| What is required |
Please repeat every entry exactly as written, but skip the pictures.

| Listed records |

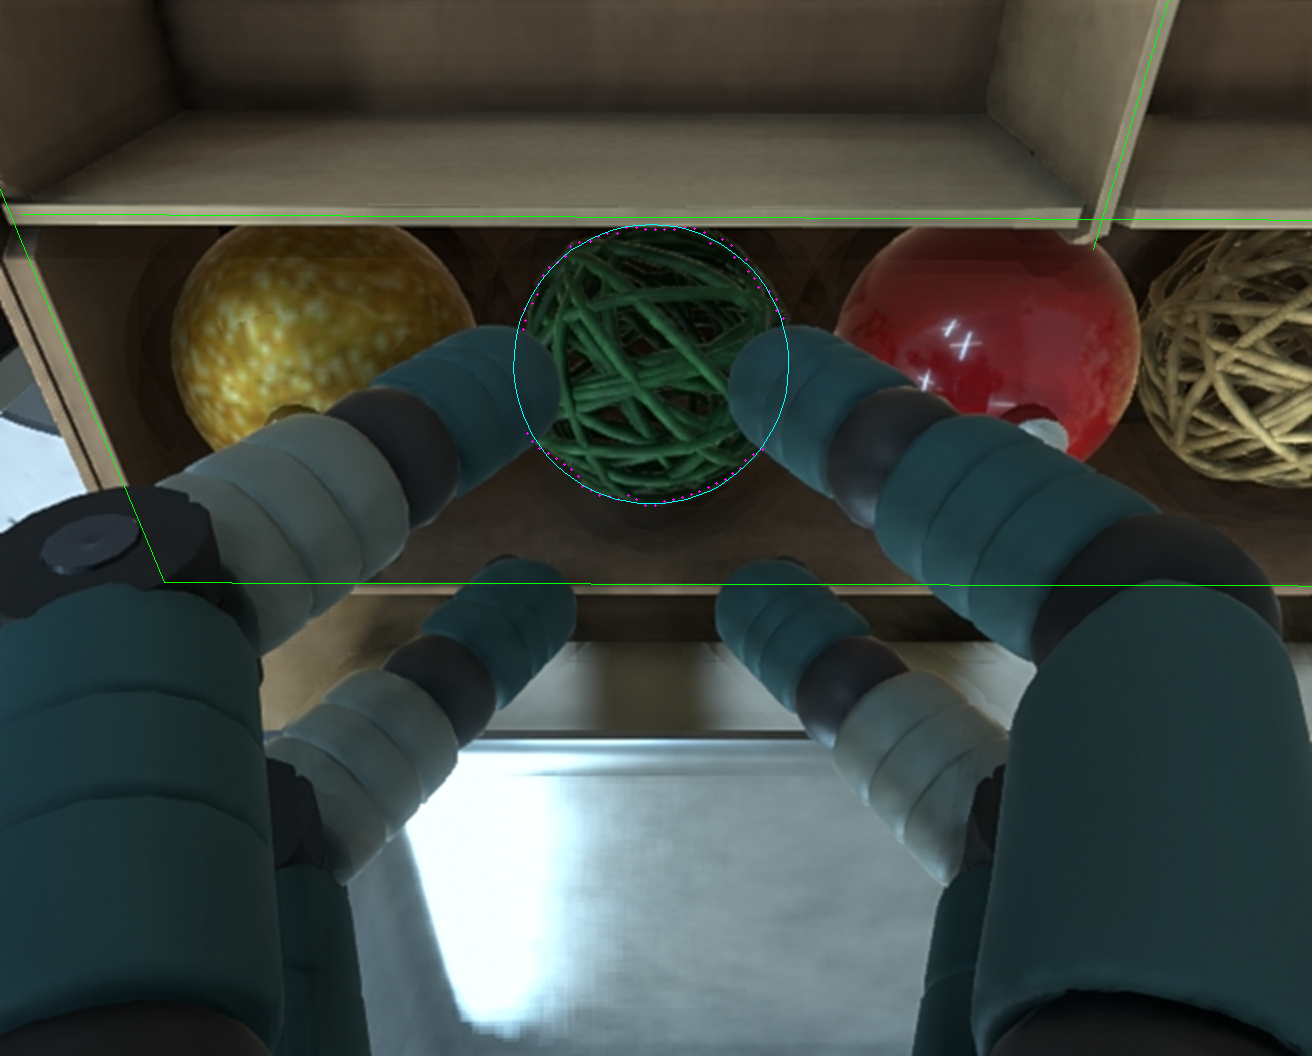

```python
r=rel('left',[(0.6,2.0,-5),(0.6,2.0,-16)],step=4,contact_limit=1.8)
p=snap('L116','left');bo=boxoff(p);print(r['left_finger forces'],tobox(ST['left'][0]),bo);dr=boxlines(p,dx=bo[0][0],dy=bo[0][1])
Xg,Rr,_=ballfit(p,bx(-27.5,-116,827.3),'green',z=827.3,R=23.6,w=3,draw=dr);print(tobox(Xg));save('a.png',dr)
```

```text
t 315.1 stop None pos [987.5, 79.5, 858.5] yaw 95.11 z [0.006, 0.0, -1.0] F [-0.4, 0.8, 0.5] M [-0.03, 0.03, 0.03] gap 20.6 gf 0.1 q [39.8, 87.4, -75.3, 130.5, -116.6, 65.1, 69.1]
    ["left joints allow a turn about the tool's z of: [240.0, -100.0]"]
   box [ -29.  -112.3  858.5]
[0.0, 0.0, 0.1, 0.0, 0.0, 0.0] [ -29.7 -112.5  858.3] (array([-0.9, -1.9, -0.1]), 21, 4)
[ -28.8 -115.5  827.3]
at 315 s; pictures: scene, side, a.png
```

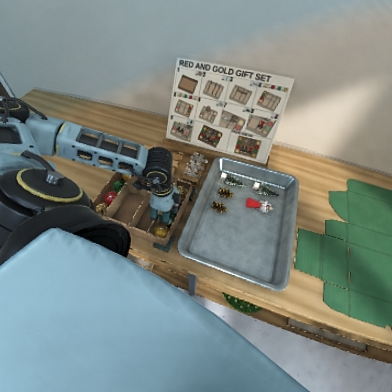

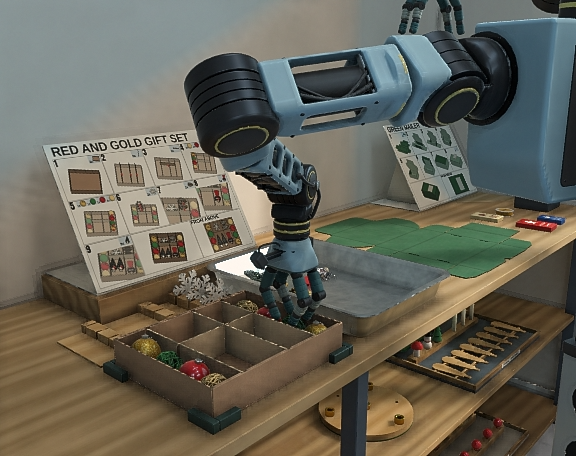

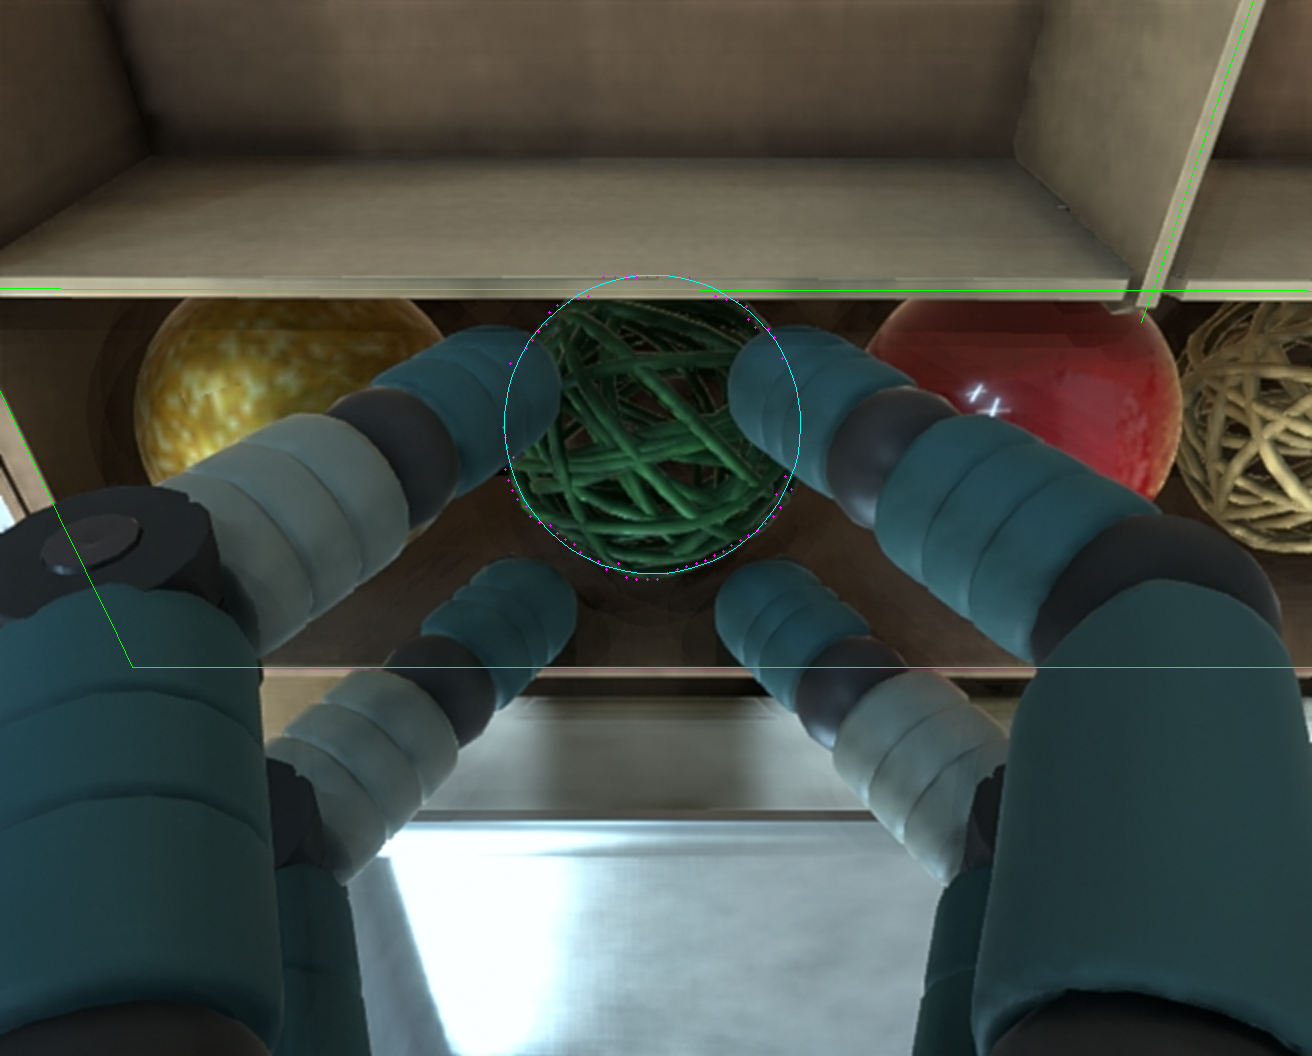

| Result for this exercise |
```python
r=rel('left',[(0.6,2.0,-5),(0.6,2.0,-16)],step=4,contact_limit=1.8)
p=snap('L116','left');bo=boxoff(p);print(r['left_finger forces'],tobox(ST['left'][0]),bo);dr=boxlines(p,dx=bo[0][0],dy=bo[0][1])
Xg,Rr,_=ballfit(p,bx(-27.5,-116,827.3),'green',z=827.3,R=23.6,w=3,draw=dr);print(tobox(Xg));save('a.png',dr)
```

```text
t 315.1 stop None pos [987.5, 79.5, 858.5] yaw 95.11 z [0.006, 0.0, -1.0] F [-0.4, 0.8, 0.5] M [-0.03, 0.03, 0.03] gap 20.6 gf 0.1 q [39.8, 87.4, -75.3, 130.5, -116.6, 65.1, 69.1]
    ["left joints allow a turn about the tool's z of: [240.0, -100.0]"]
   box [ -29.  -112.3  858.5]
[0.0, 0.0, 0.1, 0.0, 0.0, 0.0] [ -29.7 -112.5  858.3] (array([-0.9, -1.9, -0.1]), 21, 4)
[ -28.8 -115.5  827.3]
at 315 s; pictures: scene, side, a.png
```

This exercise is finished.